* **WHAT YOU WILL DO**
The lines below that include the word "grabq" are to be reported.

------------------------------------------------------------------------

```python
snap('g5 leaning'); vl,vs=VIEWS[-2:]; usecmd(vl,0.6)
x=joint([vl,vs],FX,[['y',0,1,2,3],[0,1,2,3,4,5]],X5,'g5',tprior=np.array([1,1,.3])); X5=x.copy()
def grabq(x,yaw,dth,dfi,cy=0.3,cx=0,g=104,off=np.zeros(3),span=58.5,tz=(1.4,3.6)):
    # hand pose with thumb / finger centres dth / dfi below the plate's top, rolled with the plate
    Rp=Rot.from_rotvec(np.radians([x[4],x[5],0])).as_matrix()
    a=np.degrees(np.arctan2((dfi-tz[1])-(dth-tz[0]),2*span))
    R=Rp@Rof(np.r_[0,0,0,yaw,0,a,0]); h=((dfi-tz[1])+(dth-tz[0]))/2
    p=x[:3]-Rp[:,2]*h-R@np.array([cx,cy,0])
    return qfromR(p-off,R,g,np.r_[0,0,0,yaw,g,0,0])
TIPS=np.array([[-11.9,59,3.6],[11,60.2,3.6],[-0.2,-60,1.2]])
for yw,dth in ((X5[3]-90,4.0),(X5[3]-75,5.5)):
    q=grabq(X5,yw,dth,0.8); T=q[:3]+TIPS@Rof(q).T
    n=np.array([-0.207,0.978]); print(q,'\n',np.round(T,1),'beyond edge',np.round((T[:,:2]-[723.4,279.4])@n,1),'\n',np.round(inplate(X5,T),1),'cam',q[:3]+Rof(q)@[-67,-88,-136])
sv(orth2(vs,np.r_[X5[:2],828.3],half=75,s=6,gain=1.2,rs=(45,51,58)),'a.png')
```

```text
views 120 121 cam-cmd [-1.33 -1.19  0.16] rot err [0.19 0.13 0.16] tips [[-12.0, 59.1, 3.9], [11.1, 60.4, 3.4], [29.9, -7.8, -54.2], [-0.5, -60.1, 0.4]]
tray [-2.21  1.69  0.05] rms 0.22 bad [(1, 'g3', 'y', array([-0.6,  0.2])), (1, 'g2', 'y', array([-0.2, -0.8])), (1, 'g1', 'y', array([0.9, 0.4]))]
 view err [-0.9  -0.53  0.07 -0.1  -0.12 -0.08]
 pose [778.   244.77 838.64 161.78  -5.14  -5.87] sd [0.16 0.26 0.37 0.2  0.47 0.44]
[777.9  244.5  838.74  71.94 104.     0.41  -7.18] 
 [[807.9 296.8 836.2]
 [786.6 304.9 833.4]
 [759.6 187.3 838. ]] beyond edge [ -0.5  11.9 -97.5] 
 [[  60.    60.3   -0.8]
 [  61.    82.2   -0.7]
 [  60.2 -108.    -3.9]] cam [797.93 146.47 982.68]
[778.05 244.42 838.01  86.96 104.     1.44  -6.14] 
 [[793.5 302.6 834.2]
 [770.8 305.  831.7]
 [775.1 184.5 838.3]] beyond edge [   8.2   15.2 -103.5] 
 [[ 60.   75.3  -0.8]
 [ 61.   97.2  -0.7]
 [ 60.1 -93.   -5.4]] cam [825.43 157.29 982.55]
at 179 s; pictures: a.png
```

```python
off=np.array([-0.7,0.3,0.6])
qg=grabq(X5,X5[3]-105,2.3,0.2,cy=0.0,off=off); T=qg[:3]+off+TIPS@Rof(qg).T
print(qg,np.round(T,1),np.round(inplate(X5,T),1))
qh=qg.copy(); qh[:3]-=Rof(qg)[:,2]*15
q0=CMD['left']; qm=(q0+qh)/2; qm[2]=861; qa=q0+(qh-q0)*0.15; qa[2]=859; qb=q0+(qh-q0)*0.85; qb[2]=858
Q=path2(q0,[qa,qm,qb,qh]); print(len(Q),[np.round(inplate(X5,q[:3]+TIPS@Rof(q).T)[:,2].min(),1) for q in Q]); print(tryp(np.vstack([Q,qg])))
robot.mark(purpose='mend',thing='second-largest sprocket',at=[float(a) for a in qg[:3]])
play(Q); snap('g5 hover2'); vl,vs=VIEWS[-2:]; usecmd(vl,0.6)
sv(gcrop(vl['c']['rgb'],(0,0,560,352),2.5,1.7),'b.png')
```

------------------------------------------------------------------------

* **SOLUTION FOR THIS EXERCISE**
def grabq(x,yaw,dth,dfi,cy=0.3,cx=0,g=104,off=np.zeros(3),span=58.5,tz=(1.4,3.6)):
    q=grabq(X5,yw,dth,0.8); T=q[:3]+TIPS@Rof(q).T
qg=grabq(X5,X5[3]-105,2.3,0.2,cy=0.0,off=off); T=qg[:3]+off+TIPS@Rof(qg).T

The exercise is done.